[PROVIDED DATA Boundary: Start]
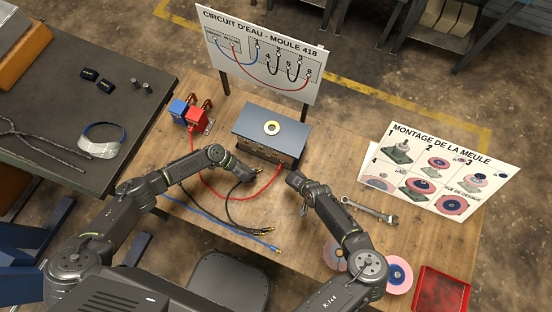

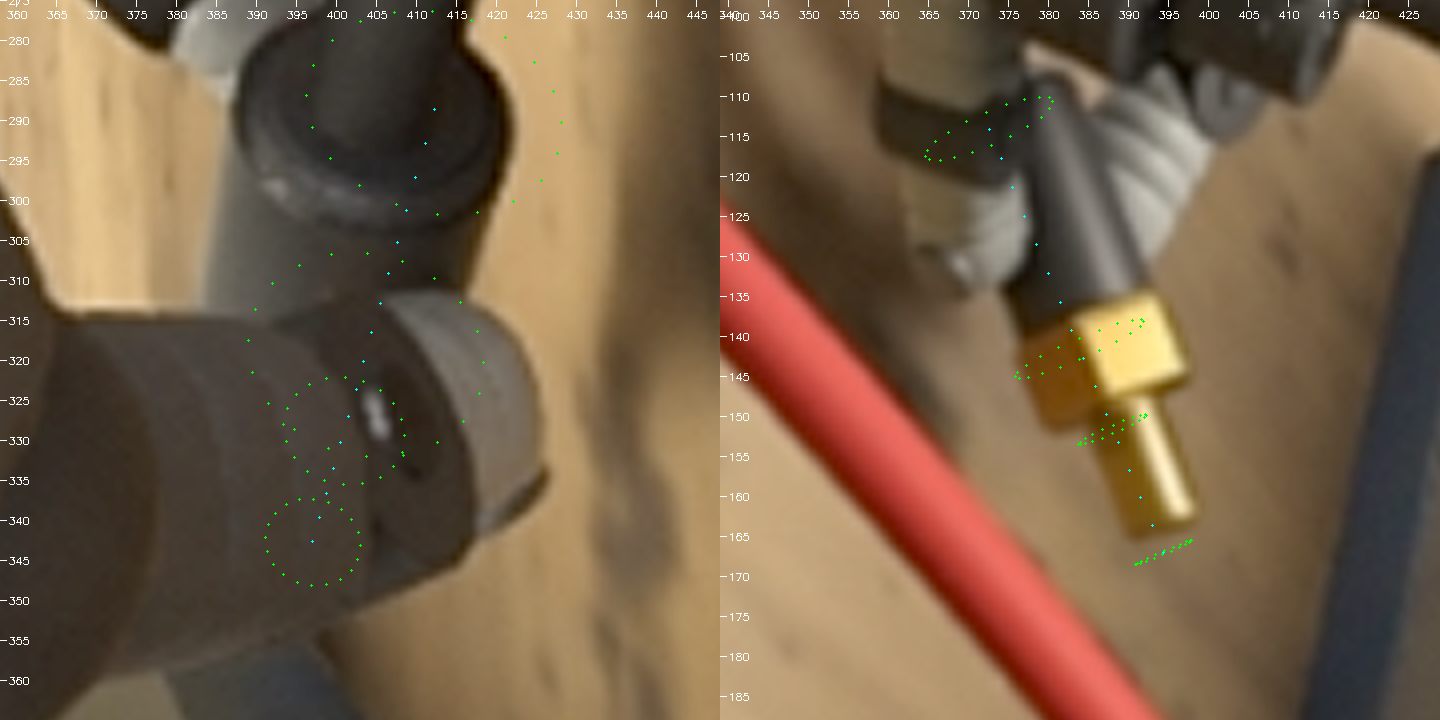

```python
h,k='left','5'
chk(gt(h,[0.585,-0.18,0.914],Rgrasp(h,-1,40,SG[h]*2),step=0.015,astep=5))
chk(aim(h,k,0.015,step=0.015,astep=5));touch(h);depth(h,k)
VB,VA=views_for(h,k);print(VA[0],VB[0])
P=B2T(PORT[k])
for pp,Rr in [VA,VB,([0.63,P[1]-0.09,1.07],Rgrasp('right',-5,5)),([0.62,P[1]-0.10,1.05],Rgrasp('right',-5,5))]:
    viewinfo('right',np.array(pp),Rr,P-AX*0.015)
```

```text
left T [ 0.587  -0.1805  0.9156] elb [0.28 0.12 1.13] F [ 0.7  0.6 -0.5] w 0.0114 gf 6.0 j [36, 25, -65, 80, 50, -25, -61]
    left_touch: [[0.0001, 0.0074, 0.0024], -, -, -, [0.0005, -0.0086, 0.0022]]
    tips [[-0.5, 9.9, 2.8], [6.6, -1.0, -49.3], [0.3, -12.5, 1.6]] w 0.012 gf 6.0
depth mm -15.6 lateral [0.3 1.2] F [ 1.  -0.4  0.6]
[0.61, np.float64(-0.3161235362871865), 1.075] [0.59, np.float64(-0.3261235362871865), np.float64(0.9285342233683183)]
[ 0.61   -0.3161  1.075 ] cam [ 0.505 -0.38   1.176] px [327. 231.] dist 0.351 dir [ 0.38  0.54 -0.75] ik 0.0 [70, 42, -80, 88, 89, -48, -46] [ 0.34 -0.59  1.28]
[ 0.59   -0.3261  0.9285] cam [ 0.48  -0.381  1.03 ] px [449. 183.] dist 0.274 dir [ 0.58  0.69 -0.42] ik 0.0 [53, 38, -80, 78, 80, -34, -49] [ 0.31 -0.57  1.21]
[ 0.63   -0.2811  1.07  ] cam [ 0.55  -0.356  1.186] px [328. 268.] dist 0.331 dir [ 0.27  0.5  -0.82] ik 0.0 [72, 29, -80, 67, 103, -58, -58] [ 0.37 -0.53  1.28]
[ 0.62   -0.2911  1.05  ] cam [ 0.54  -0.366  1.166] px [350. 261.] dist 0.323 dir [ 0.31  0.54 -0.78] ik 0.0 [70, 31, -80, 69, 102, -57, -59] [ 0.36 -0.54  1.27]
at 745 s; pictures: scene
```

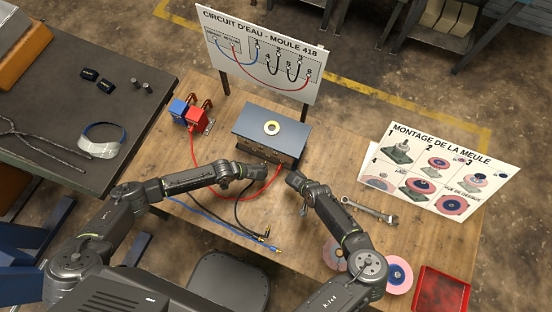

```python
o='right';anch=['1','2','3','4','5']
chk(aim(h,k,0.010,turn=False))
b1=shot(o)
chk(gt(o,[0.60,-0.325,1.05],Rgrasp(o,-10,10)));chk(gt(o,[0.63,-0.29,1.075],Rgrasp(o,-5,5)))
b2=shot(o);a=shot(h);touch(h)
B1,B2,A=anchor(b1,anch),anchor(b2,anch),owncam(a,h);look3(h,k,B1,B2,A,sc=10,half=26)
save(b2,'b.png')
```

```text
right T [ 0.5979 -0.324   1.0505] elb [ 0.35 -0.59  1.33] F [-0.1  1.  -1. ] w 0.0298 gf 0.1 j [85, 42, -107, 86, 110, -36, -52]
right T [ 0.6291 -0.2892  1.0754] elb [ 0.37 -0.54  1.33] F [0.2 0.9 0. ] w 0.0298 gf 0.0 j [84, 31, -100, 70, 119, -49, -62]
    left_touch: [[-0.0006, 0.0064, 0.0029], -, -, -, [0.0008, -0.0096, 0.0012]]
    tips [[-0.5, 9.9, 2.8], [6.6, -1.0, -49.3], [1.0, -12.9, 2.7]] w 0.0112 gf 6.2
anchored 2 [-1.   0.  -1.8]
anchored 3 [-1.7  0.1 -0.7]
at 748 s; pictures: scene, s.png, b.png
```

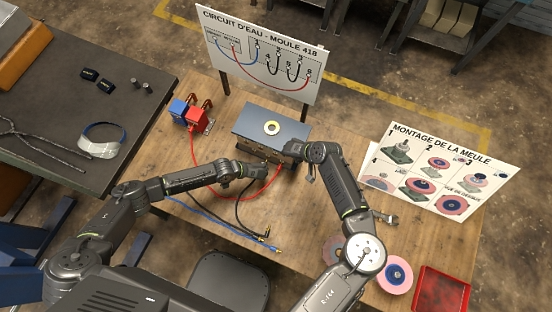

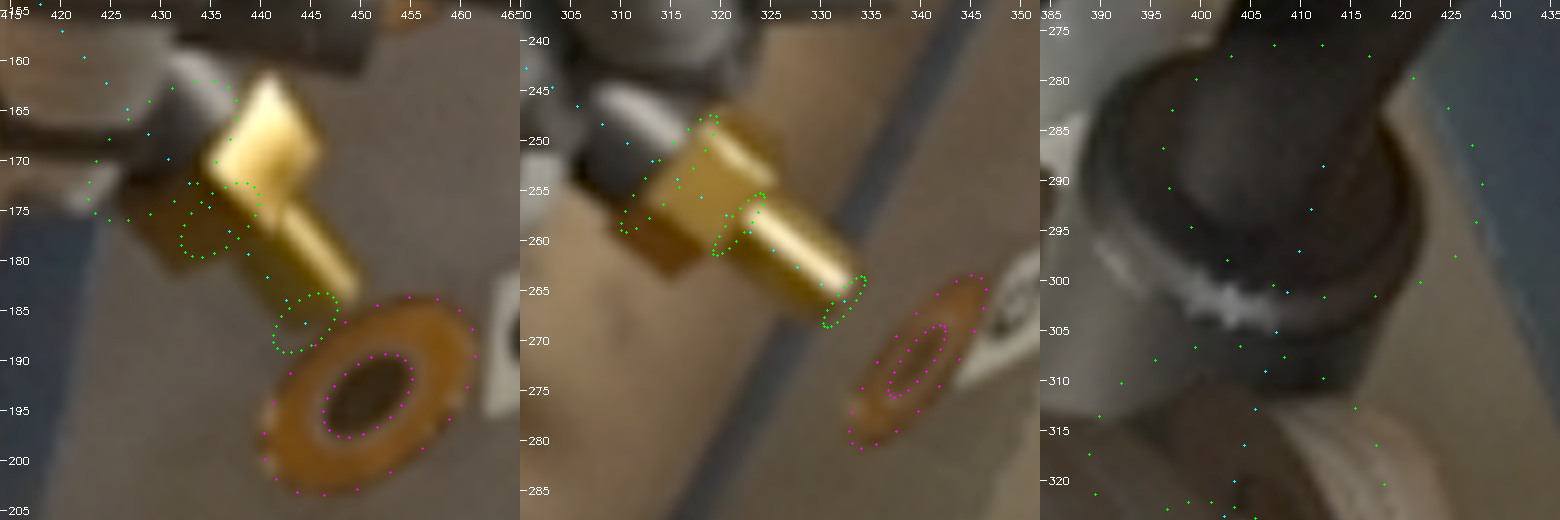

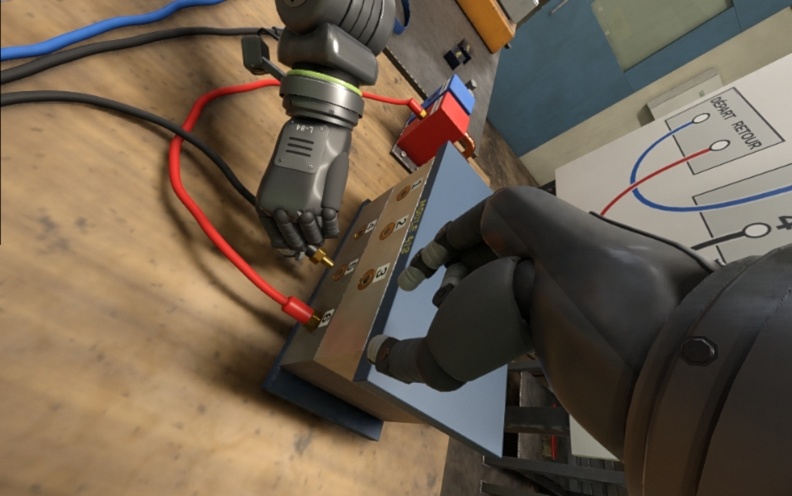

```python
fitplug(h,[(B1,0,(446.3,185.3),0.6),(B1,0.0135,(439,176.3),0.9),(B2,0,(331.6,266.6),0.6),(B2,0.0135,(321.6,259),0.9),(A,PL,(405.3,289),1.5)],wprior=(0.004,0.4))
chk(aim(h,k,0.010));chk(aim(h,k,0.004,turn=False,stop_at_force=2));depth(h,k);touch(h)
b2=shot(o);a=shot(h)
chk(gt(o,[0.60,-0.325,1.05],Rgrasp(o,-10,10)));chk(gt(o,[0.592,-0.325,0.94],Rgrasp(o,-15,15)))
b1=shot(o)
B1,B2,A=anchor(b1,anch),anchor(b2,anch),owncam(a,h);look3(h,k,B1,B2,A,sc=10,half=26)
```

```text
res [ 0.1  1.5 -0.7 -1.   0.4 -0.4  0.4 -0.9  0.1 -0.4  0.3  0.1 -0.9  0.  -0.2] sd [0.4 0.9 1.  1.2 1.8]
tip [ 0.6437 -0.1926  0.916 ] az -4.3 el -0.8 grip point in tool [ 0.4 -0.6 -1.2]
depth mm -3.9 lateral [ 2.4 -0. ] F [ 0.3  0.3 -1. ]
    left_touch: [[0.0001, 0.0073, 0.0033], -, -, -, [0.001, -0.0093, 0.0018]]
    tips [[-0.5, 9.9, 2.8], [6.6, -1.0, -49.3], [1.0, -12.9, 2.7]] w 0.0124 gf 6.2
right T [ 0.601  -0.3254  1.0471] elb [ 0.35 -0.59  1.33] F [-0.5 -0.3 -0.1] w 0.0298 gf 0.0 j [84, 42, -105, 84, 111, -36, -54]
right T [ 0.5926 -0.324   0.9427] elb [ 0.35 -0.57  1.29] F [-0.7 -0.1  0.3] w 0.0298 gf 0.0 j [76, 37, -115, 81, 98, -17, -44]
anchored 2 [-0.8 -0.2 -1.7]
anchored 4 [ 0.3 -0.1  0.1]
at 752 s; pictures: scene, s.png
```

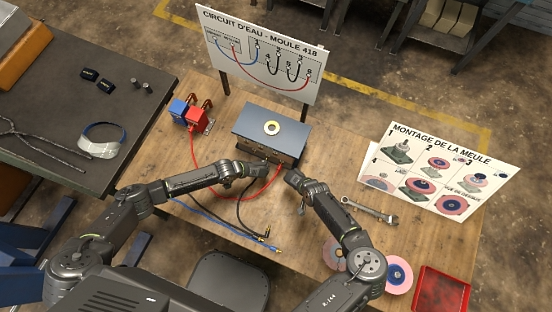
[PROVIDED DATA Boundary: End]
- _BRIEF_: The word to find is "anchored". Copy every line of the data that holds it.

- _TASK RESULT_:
anchored 2 [-1.   0.  -1.8]
anchored 3 [-1.7  0.1 -0.7]
anchored 2 [-0.8 -0.2 -1.7]
anchored 4 [ 0.3 -0.1  0.1]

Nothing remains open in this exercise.